Arno Bitschy racconta un fenomeno attraverso le vite e le emozioni di tre persone, Christina, Karen e Ivy, scegliendole e seguendole nel corso di quattro anni di riprese. Si percepisce il legame che il regista crea con i suoi personaggi, così come la grande ispirazione estetica che la storia gli ha suggerito. Riesce a cogliere, infatti, la potente bellezza di uno stile di vita anticonvenzionale e la ritrae in più occasioni con paesaggi e silenzi di grande suggestione. Quando, però, si tratta di dar voce ai pensieri delle protagoniste, mette a frutto la confidenza che è riuscito a creare con i suoi soggetti, avvicinandosi con la camera alle loro emozioni. Da questo lavoro traspare un rapporto sincero, in cui gradualmente le due donne regalano sempre più momenti di vita reale.
This Train I Ride: un’altra idea di felicità
Nonostante dell’identità delle protagoniste si sappia molto poco, si ha l’impressione di conoscere e comprendere pienamente le loro motivazioni. Si intuisce, inoltre, il motivo della scelta di Bitschy dei tre personaggi: partono da due condizioni dissimili e proprio per questo colpisce l’eterogeneità di personalità che si possono trovare in questa condizione di outsider. La più giovane delle tre, Karen, racconta di provenire da una famiglia più che benestante di cui ha rifiutato lo stile di vita. Viaggiare, dunque, è una forma di emancipazione, un modo per mettere alla prova se stessa e scoprire la propria forza. Si muove come una mosca bianca tra quelli che – come lei – hanno l’abitudine di viaggiare per gli Stati Uniti saltando sui treni di nascosto.
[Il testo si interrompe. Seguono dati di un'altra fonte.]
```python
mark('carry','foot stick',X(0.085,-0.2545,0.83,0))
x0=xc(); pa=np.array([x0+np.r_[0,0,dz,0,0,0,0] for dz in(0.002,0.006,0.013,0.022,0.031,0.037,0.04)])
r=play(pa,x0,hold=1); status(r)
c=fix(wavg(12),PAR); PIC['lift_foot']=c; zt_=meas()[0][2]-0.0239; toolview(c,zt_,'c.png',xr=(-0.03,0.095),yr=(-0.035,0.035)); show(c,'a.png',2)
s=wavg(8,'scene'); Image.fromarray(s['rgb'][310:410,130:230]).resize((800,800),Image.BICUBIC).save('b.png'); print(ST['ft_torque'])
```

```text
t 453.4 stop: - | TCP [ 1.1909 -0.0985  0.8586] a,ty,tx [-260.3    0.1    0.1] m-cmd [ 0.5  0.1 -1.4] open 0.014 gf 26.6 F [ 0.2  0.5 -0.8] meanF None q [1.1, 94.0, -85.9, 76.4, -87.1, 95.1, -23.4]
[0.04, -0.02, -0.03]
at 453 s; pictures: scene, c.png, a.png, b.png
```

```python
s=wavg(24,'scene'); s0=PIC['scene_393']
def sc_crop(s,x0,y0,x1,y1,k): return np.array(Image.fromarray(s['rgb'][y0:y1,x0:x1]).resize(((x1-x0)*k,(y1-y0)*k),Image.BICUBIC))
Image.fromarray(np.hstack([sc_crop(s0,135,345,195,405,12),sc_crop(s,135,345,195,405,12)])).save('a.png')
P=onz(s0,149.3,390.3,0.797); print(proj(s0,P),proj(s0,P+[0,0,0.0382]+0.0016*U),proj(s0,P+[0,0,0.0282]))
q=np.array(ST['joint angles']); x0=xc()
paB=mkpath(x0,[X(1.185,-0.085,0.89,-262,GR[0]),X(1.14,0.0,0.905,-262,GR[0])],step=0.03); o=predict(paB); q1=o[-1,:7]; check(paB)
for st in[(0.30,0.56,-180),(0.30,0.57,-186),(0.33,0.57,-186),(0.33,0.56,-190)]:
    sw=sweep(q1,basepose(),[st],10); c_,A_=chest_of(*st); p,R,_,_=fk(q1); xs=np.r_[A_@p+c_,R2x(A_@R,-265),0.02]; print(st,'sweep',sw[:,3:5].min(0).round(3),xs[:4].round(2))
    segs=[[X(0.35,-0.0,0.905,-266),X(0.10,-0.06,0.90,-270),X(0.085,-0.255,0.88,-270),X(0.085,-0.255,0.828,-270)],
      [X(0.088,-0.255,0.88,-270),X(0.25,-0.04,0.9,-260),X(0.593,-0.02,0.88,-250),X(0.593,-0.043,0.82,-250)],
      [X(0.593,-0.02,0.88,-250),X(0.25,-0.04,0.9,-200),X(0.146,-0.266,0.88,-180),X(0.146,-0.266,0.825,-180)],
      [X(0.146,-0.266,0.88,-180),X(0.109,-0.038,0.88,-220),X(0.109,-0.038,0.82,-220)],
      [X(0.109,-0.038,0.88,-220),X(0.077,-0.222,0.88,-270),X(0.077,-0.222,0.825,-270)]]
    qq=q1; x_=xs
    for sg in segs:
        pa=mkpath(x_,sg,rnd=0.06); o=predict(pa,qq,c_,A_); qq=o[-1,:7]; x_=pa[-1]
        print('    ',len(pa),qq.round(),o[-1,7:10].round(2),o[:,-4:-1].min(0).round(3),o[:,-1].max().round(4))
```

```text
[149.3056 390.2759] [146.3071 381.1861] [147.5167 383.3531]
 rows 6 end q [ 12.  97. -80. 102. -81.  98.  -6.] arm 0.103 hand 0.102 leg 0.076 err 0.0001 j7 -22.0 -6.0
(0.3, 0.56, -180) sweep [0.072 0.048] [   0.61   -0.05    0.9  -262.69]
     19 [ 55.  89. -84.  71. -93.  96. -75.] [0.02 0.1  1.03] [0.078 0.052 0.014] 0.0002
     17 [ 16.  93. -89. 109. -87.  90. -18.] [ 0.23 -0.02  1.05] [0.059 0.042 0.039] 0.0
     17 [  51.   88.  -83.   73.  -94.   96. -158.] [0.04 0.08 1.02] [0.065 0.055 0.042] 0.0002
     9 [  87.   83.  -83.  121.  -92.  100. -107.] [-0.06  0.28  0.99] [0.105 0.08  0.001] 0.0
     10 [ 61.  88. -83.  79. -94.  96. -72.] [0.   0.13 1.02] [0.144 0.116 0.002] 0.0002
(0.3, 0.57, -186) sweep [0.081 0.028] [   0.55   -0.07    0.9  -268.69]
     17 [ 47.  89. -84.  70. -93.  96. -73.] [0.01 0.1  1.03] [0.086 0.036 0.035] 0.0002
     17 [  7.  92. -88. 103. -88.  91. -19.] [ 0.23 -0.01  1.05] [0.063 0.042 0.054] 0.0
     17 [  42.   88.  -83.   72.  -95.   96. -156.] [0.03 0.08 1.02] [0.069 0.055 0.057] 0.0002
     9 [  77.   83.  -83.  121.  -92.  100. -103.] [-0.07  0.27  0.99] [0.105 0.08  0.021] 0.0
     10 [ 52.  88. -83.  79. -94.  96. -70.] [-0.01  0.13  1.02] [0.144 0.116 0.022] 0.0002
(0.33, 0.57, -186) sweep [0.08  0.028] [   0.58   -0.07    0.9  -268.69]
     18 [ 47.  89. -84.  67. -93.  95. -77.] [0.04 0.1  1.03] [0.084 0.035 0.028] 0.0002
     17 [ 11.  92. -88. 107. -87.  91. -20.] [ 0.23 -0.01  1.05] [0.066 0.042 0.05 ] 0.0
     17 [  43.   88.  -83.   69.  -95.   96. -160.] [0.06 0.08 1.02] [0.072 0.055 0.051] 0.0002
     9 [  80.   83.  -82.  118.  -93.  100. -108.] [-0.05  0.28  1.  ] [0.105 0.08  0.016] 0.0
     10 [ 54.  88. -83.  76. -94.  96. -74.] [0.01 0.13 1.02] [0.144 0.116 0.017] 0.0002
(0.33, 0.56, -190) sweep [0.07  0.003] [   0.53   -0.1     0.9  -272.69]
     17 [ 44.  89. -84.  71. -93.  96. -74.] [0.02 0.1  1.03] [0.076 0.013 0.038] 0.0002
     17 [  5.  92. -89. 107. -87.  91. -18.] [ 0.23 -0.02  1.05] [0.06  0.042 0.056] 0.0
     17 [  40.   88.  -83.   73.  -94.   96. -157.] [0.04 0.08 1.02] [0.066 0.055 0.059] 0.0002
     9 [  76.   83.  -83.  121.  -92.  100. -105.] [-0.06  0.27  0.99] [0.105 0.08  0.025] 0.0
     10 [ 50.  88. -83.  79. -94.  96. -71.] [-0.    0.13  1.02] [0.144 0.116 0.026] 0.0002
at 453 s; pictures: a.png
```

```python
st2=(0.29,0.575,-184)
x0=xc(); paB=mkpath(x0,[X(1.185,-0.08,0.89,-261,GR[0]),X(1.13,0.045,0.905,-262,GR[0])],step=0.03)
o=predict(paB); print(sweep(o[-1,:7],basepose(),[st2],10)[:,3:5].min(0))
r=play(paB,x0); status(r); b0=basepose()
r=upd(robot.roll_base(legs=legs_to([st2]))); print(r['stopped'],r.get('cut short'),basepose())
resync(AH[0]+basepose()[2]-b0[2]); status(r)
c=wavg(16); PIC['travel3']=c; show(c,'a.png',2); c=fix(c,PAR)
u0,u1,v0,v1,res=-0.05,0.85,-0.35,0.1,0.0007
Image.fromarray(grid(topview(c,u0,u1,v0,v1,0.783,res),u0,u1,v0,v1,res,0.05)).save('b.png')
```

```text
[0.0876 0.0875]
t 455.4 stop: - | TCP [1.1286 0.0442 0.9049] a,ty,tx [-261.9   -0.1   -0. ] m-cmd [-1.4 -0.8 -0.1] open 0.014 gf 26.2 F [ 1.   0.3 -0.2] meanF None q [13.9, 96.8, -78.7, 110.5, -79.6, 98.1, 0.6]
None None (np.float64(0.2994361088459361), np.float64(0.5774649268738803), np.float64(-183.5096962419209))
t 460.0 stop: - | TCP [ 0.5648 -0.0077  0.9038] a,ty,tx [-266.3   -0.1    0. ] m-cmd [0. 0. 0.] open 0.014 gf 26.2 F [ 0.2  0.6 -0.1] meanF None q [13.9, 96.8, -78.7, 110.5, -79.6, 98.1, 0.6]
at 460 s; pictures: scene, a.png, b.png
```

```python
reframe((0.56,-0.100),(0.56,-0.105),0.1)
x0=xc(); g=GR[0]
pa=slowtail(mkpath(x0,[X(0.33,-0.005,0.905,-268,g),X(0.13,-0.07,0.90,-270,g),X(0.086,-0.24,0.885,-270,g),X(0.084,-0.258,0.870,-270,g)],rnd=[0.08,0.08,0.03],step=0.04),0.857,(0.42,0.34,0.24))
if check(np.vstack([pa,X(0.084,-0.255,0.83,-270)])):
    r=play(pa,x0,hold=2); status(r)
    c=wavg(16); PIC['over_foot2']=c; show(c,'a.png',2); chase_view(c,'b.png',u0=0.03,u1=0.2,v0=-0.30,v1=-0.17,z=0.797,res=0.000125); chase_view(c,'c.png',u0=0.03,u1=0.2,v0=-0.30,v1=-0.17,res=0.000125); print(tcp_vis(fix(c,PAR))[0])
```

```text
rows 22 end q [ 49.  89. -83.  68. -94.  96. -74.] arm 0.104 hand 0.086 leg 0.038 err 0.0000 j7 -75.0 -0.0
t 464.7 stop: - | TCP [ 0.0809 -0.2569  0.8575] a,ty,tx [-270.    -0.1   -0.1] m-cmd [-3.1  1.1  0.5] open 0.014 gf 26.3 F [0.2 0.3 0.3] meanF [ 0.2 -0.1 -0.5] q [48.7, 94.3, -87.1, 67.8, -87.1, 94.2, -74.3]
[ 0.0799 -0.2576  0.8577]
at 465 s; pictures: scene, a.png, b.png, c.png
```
Sembra voler condurre la propria esperienza in solitaria, senza creare legami ed evitando il contatto troppo ravvicinato: anche col regista che la segue mantiene una certa distanza, fino al momento in cui decide di aprirsi e di rivelare anche i dettagli più intimi e dolorosi del suo passato.
Il documentario di Bitschy ha il gran merito di raccontare dall’interno il senso di una comunità (per quanto spesso individualista e disgregata) che condivide un percorso di vita estremamente difficile, ma che risponde a un bisogno di libertà per loro necessario. Per chi è abituato a considerare una vita sedentaria come l’unico modello possibile, sarà interessante constatare come la felicità – a volte, per qualcuno – possa stare nel non avere una fissa dimora.
Un racconto ispirato e sincero
Se la protagonista più giovane vive la propria esperienza come individuale, la terza donna che Bitschy intercetta e intervista è portatrice di una memoria comunitaria. Ivy ha iniziato il suo viaggio da ragazzina, dopo essere scappata di casa, per concluderlo alcuni anni dopo. Al tempo dell’incontro col regista e delle riprese di This Train I ride, la donna ha cambiato abitudini, ma ricorda con grande partecipazione i suoi anni di nomadismo. Il suo senso di libertà, anzi, l’ha resa la persona che è ora, equilibrata, socievole, amata dagli amici e dalla famiglia. In questo documentario, fa da portavoce per tutti coloro che hanno incrociato il suo cammino e ne rivendica i momenti di felicità condivisa come affermazione della dignità delle loro scelte.
Insieme, le tre donne (oltre Karen e Ivy, anche Christina, che fa la saldatrice in Wisconsin e sale sui treni ogni volta che può) raccontano alcuni aspetti del fenomeno e lasciano intendere che ci sono tante sfaccettature quante sono le persone che si dedicano alla pratica del viaggio-fantasma. Un bel messaggio, da parte del regista, che si avvicina a questa comunità senza alcun afflato di giudizio, anzi: proprio andando a mostrare la personalità di chi i perbenisti tendono a scansare, allontanare e etichettare sotto definizioni grigie e piatte, fa un gran lavoro di sensibilizzazione.
Dal punto di vista tecnico This Train I ride alterna interviste e vita vissuta delle protagoniste, avendo cura di contestualizzare le teste parlanti in un contesto armonioso e narrativo. Un documentario che conferma i parametri del genere, puntando – però – a rendere il suo linguaggio più vicino alla sensibilità del regista. Un buon prodotto artistico su un tema di grande ispirazione.
This Train I ride è stato presentato al Biografilm Festival 2020.